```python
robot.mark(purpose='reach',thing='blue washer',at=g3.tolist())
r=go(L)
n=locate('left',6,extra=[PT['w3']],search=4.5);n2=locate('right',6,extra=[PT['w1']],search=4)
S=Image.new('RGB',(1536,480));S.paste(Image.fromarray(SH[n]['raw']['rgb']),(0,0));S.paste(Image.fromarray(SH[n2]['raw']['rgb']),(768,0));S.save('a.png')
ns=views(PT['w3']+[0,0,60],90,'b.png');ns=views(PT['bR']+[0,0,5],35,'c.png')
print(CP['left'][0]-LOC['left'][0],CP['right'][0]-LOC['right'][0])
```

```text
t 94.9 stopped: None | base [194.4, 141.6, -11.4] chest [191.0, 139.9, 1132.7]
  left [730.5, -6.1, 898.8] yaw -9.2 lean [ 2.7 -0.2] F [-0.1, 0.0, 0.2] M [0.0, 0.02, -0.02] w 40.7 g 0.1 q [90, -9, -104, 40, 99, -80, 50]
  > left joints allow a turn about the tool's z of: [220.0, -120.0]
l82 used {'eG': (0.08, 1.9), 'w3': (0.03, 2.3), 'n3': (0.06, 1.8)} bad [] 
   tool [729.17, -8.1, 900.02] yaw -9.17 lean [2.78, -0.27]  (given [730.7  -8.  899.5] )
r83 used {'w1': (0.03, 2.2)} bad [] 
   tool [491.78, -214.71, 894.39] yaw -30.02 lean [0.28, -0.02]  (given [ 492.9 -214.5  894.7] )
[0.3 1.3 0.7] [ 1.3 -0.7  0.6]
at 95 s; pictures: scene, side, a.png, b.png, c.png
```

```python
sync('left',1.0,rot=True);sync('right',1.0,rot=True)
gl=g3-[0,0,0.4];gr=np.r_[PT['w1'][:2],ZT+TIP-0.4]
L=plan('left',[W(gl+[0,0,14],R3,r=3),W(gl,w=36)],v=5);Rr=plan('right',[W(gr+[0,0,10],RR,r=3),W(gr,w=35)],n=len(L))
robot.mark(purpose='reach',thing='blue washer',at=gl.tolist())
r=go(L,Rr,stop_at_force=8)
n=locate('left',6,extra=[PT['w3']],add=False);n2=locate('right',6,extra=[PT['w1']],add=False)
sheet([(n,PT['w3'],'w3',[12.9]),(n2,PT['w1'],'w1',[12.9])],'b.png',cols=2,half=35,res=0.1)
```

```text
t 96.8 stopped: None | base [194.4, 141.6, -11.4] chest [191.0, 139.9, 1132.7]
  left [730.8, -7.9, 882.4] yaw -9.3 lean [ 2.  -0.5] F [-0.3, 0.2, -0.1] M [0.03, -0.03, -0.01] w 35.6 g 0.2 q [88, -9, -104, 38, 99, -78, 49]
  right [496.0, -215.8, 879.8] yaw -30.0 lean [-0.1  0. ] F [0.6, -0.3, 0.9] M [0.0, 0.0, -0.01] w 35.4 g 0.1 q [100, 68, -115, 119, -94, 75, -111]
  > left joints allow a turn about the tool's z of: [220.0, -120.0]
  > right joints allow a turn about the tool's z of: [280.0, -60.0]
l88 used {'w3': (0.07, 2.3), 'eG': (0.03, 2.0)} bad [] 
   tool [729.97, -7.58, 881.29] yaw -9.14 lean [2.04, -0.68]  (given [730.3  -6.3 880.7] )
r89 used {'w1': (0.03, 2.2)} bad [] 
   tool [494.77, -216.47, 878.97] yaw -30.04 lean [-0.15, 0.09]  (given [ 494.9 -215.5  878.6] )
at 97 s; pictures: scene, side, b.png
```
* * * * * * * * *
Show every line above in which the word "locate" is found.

n=locate('left',6,extra=[PT['w3']],search=4.5);n2=locate('right',6,extra=[PT['w1']],search=4)
n=locate('left',6,extra=[PT['w3']],add=False);n2=locate('right',6,extra=[PT['w1']],add=False)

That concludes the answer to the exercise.